El expresidente Juan Manuel Santos, premio Nobel de Paz, hizo un llamado directo al presidente electo Abelardo de la Espriella durante la instalación del Congreso Internacional “10 años del Acuerdo de Paz: Entre la Firma y la Realidad”, para que la implementación del Acuerdo Final de Paz se convierta en una política de Estado y no dependa de los vaivenes de un solo gobierno. Santos rechazó de manera tajante las críticas que vinculan el pacto firmado en 2016 con el fortalecimiento de grupos armados, calificándolas de falsas y asegurando que el verdadero problema ha sido la falta de desarrollo integral de sus compromisos.
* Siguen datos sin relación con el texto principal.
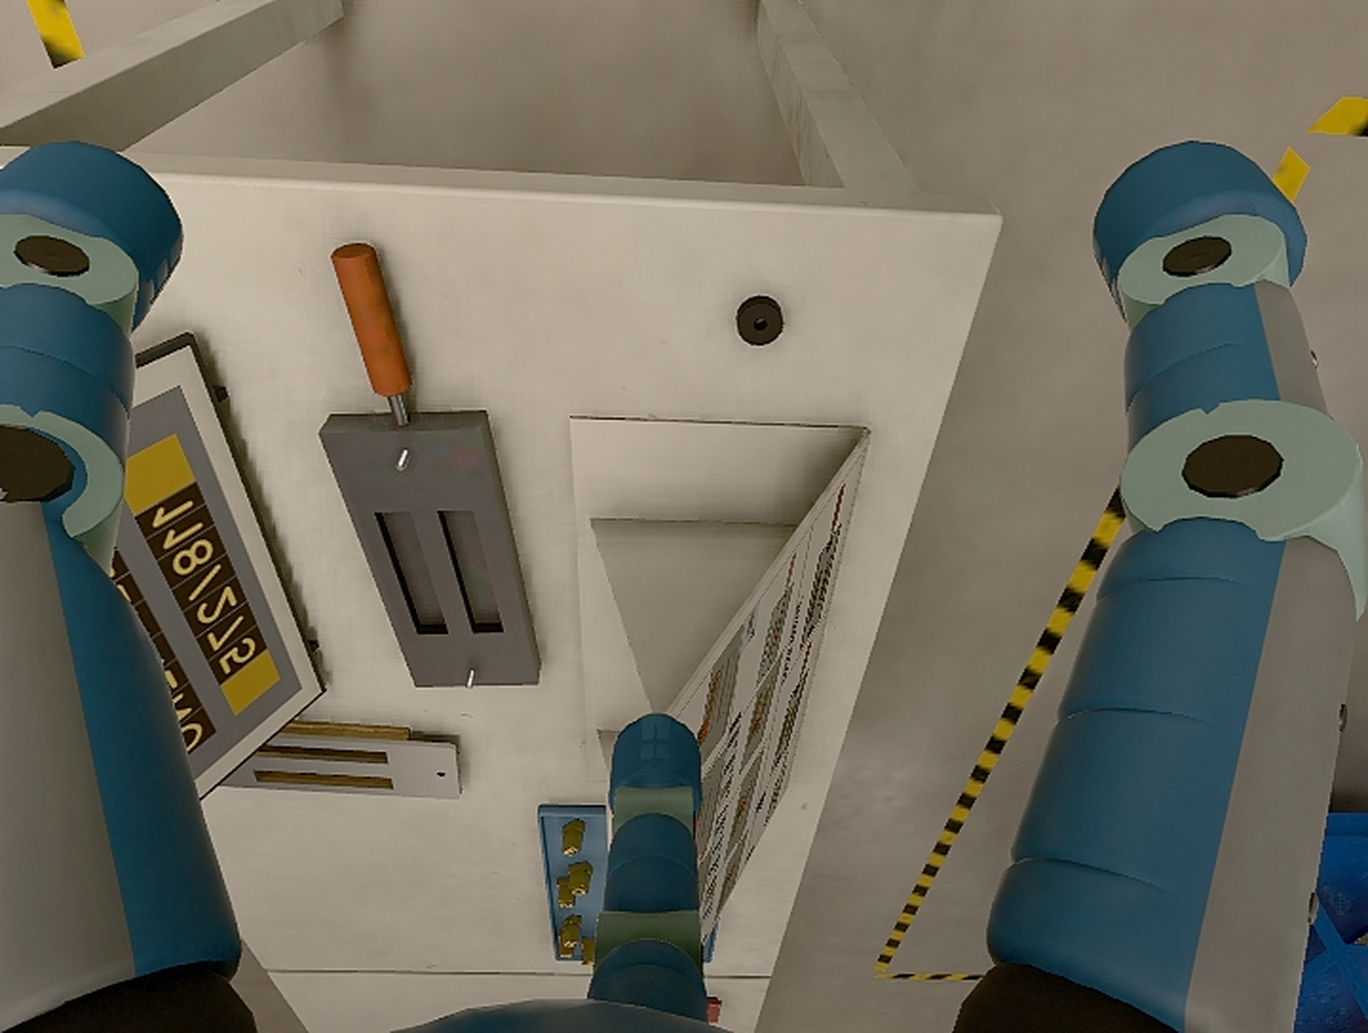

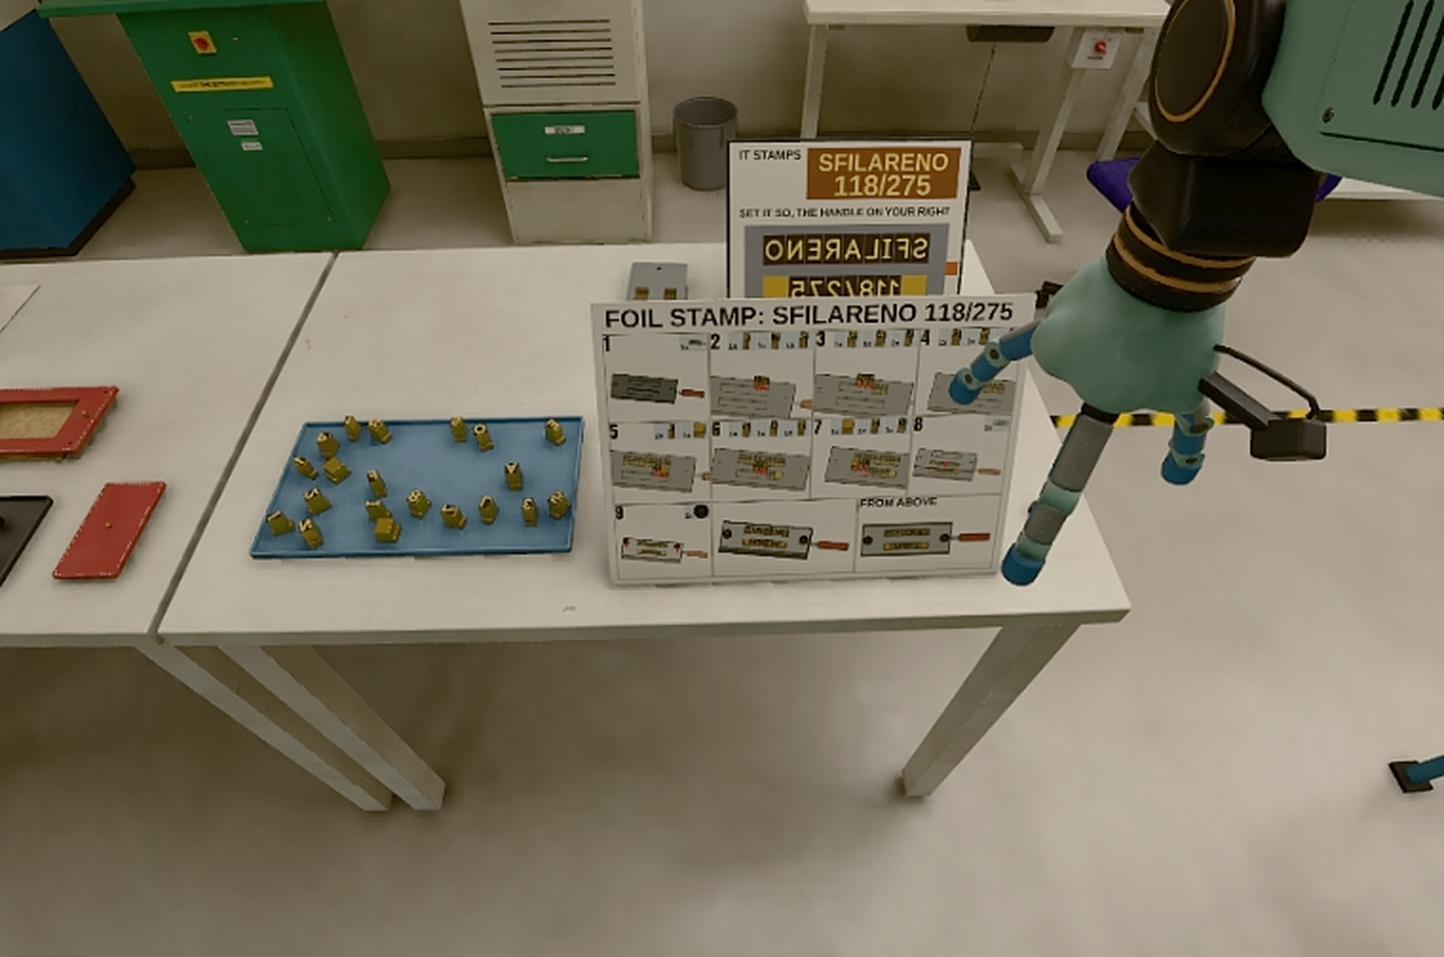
El exmandatario intervino en el evento académico en respuesta a los anuncios previos de De la Espriella, quien ha planteado una reestructuración profunda de la política de paz, incluyendo la eliminación de la Unidad de Implementación del Acuerdo Final y la figura del Alto Comisionado para la Paz, con el objetivo de priorizar estrategias de seguridad. Santos fue contundente al afirmar que el acuerdo no tiene ninguna responsabilidad en la proliferación de disidencias o bandas criminales, y que quienes lo señalan están desconociendo la realidad.
Defensa del acuerdo frente a las críticas
En sus declaraciones, el expresidente subrayó que el Acuerdo de Paz no creó las disidencias ni fortaleció a las bandas criminales, como se ha sugerido en algunos sectores. “Eso es absolutamente falso. El acuerdo no creó las disidencias ni fortaleció a las bandas criminales”, afirmó Santos, quien también señaló que culpar al pacto por el accionar de estas estructuras es un error deliberado. “Culpar al acuerdo por el accionar de estas estructuras es desconocer deliberadamente la realidad, y sobre todo ignorar que lo que permite cerrarle el paso a esos grupos es precisamente implementarlo, no sabotearlo ni debilitarlo”, agregó.
“El fracaso no es del acuerdo, es de quienes han impedido que se implemente de manera integral”
Juan Manuel Santos, expresidente y premio Nobel de Paz
El llamado de Santos se produce en un momento clave, a pocos días de la toma de posesión de Abelardo de la Espriella, programada para el próximo 7 de agosto. El expresidente insistió en que el Acuerdo Final de Paz debe ser respetado como una política de Estado, independientemente de quién ocupe la Casa de Nariño, y que su implementación es la única vía para cerrar el paso a los grupos armados que aún operan en el país. La noticia se encuentra en desarrollo, mientras se espera la reacción oficial del presidente electo ante estas declaraciones.